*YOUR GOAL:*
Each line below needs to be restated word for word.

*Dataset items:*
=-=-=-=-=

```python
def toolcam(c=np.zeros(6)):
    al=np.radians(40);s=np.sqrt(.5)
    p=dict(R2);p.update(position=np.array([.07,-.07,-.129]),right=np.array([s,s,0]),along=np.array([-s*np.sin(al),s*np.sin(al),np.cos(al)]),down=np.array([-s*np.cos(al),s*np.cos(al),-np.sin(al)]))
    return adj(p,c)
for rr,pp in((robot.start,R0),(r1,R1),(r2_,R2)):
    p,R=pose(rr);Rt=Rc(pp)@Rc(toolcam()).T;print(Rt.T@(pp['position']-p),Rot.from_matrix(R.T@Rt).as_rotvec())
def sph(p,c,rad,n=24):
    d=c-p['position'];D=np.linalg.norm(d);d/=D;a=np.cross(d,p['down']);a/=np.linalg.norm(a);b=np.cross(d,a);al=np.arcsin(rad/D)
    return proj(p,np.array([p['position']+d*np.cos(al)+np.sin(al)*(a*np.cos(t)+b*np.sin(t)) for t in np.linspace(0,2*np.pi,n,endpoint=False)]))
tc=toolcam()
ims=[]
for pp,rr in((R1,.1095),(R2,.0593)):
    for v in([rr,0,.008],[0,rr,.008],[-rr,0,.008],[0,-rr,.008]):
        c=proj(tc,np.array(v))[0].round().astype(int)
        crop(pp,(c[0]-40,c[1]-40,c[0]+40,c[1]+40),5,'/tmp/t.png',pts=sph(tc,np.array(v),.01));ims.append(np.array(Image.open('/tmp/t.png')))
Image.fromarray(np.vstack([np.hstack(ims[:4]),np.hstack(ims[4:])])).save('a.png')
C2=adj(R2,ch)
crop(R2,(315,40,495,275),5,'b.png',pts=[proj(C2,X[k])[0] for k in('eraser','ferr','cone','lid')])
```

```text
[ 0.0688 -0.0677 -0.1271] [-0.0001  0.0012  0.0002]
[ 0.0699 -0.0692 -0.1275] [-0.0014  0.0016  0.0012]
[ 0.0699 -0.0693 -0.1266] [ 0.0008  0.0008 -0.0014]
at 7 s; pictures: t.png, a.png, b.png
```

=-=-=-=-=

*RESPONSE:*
```python
def toolcam(c=np.zeros(6)):
    al=np.radians(40);s=np.sqrt(.5)
    p=dict(R2);p.update(position=np.array([.07,-.07,-.129]),right=np.array([s,s,0]),along=np.array([-s*np.sin(al),s*np.sin(al),np.cos(al)]),down=np.array([-s*np.cos(al),s*np.cos(al),-np.sin(al)]))
    return adj(p,c)
for rr,pp in((robot.start,R0),(r1,R1),(r2_,R2)):
    p,R=pose(rr);Rt=Rc(pp)@Rc(toolcam()).T;print(Rt.T@(pp['position']-p),Rot.from_matrix(R.T@Rt).as_rotvec())
def sph(p,c,rad,n=24):
    d=c-p['position'];D=np.linalg.norm(d);d/=D;a=np.cross(d,p['down']);a/=np.linalg.norm(a);b=np.cross(d,a);al=np.arcsin(rad/D)
    return proj(p,np.array([p['position']+d*np.cos(al)+np.sin(al)*(a*np.cos(t)+b*np.sin(t)) for t in np.linspace(0,2*np.pi,n,endpoint=False)]))
tc=toolcam()
ims=[]
for pp,rr in((R1,.1095),(R2,.0593)):
    for v in([rr,0,.008],[0,rr,.008],[-rr,0,.008],[0,-rr,.008]):
        c=proj(tc,np.array(v))[0].round().astype(int)
        crop(pp,(c[0]-40,c[1]-40,c[0]+40,c[1]+40),5,'/tmp/t.png',pts=sph(tc,np.array(v),.01));ims.append(np.array(Image.open('/tmp/t.png')))
Image.fromarray(np.vstack([np.hstack(ims[:4]),np.hstack(ims[4:])])).save('a.png')
C2=adj(R2,ch)
crop(R2,(315,40,495,275),5,'b.png',pts=[proj(C2,X[k])[0] for k in('eraser','ferr','cone','lid')])
```

```text
[ 0.0688 -0.0677 -0.1271] [-0.0001  0.0012  0.0002]
[ 0.0699 -0.0692 -0.1275] [-0.0014  0.0016  0.0012]
[ 0.0699 -0.0693 -0.1266] [ 0.0008  0.0008 -0.0014]
at 7 s; pictures: t.png, a.png, b.png
```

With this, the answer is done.